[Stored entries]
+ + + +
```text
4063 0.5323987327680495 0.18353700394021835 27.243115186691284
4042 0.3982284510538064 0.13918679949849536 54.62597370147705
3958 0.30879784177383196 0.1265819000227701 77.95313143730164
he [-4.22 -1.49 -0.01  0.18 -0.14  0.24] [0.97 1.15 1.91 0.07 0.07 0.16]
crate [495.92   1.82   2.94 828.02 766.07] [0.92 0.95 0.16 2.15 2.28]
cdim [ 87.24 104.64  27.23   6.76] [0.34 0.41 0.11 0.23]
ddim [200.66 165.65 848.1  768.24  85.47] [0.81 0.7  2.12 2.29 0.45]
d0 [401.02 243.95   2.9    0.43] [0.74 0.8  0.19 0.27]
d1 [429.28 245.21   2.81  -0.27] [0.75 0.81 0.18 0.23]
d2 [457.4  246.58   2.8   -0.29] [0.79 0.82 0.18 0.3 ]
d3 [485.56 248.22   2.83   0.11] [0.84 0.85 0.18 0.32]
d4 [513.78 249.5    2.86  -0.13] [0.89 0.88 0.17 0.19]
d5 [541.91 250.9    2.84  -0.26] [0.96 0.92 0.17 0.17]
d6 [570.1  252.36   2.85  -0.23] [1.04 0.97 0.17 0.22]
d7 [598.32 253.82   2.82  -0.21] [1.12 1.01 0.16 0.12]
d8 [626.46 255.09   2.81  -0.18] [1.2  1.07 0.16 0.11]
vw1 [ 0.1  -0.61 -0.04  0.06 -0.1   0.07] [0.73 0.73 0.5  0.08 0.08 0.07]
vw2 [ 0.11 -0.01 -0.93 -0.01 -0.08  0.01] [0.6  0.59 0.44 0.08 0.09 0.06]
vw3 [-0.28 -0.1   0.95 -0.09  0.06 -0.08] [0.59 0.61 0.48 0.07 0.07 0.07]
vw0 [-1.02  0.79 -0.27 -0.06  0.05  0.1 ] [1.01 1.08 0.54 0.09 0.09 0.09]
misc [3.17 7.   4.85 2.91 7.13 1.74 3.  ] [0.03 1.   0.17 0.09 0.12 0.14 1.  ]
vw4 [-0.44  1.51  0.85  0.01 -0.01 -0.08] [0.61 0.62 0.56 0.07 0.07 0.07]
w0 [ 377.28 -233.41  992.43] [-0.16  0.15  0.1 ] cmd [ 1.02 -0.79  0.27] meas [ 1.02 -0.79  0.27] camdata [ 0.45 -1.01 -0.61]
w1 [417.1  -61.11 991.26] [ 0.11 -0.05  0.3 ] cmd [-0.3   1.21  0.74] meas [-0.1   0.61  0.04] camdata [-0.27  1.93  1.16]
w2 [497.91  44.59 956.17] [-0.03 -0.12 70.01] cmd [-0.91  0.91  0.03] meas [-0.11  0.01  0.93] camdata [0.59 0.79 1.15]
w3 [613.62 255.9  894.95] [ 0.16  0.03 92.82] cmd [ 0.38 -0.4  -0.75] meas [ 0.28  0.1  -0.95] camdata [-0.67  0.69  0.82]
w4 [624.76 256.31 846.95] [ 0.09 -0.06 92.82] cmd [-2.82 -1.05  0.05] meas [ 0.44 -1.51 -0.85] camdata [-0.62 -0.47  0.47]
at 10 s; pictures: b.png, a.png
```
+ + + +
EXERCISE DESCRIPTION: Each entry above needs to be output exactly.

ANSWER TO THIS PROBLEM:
```text
4063 0.5323987327680495 0.18353700394021835 27.243115186691284
4042 0.3982284510538064 0.13918679949849536 54.62597370147705
3958 0.30879784177383196 0.1265819000227701 77.95313143730164
he [-4.22 -1.49 -0.01  0.18 -0.14  0.24] [0.97 1.15 1.91 0.07 0.07 0.16]
crate [495.92   1.82   2.94 828.02 766.07] [0.92 0.95 0.16 2.15 2.28]
cdim [ 87.24 104.64  27.23   6.76] [0.34 0.41 0.11 0.23]
ddim [200.66 165.65 848.1  768.24  85.47] [0.81 0.7  2.12 2.29 0.45]
d0 [401.02 243.95   2.9    0.43] [0.74 0.8  0.19 0.27]
d1 [429.28 245.21   2.81  -0.27] [0.75 0.81 0.18 0.23]
d2 [457.4  246.58   2.8   -0.29] [0.79 0.82 0.18 0.3 ]
d3 [485.56 248.22   2.83   0.11] [0.84 0.85 0.18 0.32]
d4 [513.78 249.5    2.86  -0.13] [0.89 0.88 0.17 0.19]
d5 [541.91 250.9    2.84  -0.26] [0.96 0.92 0.17 0.17]
d6 [570.1  252.36   2.85  -0.23] [1.04 0.97 0.17 0.22]
d7 [598.32 253.82   2.82  -0.21] [1.12 1.01 0.16 0.12]
d8 [626.46 255.09   2.81  -0.18] [1.2  1.07 0.16 0.11]
vw1 [ 0.1  -0.61 -0.04  0.06 -0.1   0.07] [0.73 0.73 0.5  0.08 0.08 0.07]
vw2 [ 0.11 -0.01 -0.93 -0.01 -0.08  0.01] [0.6  0.59 0.44 0.08 0.09 0.06]
vw3 [-0.28 -0.1   0.95 -0.09  0.06 -0.08] [0.59 0.61 0.48 0.07 0.07 0.07]
vw0 [-1.02  0.79 -0.27 -0.06  0.05  0.1 ] [1.01 1.08 0.54 0.09 0.09 0.09]
misc [3.17 7.   4.85 2.91 7.13 1.74 3.  ] [0.03 1.   0.17 0.09 0.12 0.14 1.  ]
vw4 [-0.44  1.51  0.85  0.01 -0.01 -0.08] [0.61 0.62 0.56 0.07 0.07 0.07]
w0 [ 377.28 -233.41  992.43] [-0.16  0.15  0.1 ] cmd [ 1.02 -0.79  0.27] meas [ 1.02 -0.79  0.27] camdata [ 0.45 -1.01 -0.61]
w1 [417.1  -61.11 991.26] [ 0.11 -0.05  0.3 ] cmd [-0.3   1.21  0.74] meas [-0.1   0.61  0.04] camdata [-0.27  1.93  1.16]
w2 [497.91  44.59 956.17] [-0.03 -0.12 70.01] cmd [-0.91  0.91  0.03] meas [-0.11  0.01  0.93] camdata [0.59 0.79 1.15]
w3 [613.62 255.9  894.95] [ 0.16  0.03 92.82] cmd [ 0.38 -0.4  -0.75] meas [ 0.28  0.1  -0.95] camdata [-0.67  0.69  0.82]
w4 [624.76 256.31 846.95] [ 0.09 -0.06 92.82] cmd [-2.82 -1.05  0.05] meas [ 0.44 -1.51 -0.85] camdata [-0.62 -0.47  0.47]
at 10 s; pictures: b.png, a.png
```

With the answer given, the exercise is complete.